Zombies on Broadway is Andrew McMahon's second album as Andrew McMahon in the Wilderness -- a moniker he adopted in 2014, but he has effectively been a solo act since he developed Jack's Mannequin in 2004.
Some 13 years later, McMahon remains faithful to the overblown melodicism he pioneered in Something Corporate, but Zombies on Broadway, like 2014's Andrew McMahon in the Wilderness before it, shows that the singer/songwriter is happy to adapt to the times.
Echoes of Fun. can be heard throughout the album, particularly whenever the percussion pounds alongside endless layers of harmonies, and he's dabbling with vocoders and other electronics.
Even so, McMahon is dedicated to carefully constructed melodies and earnest emotional blood-spilling.
As always, the tension and pleasure within McMahon is that gulf between his sincerity -- with his plaintive, keening voice, he seems to mean every feeling he sings -- and his candied music.

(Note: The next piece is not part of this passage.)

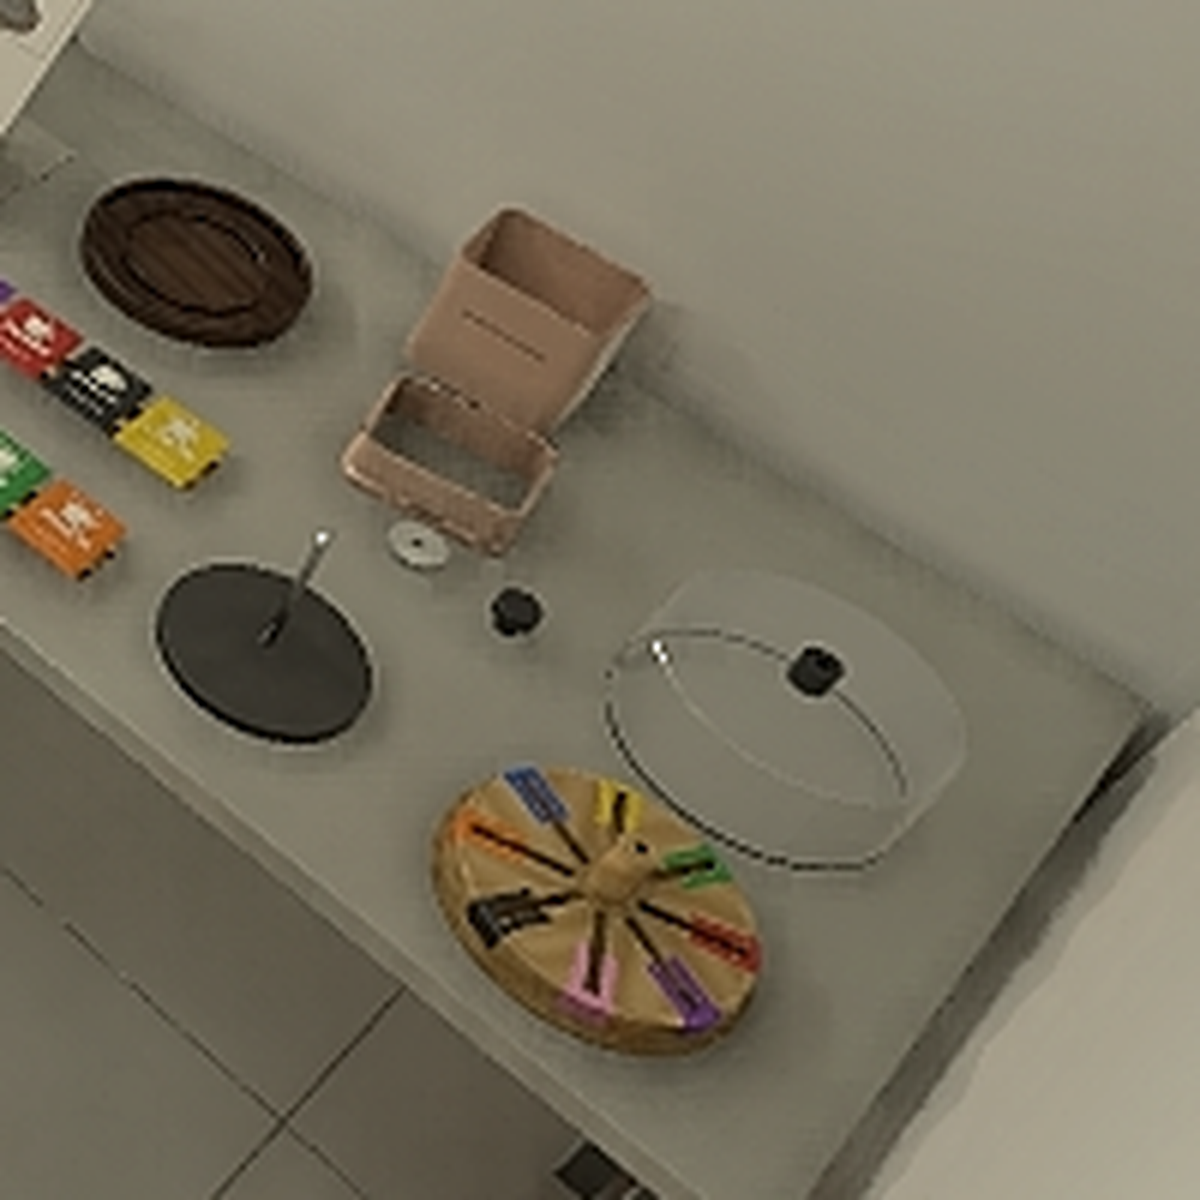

On Zombies on Broadway, there's an even greater emphasis on disco, electropop, and other pop styles that are generally dismissed as frivolous -- "Brooklyn, You're Killing Me" and "Shot Out of a Canyon" are both high-grade dance-pop -- and its gleaming surface feels shinier than previous McMahon productions, but rather than seeming like an attempt to chase trends, these inflections and accents feel like a culmination of craft.
McMahon has long understood how to craft a song, and Zombies on Broadway proves he has the studio skills to match.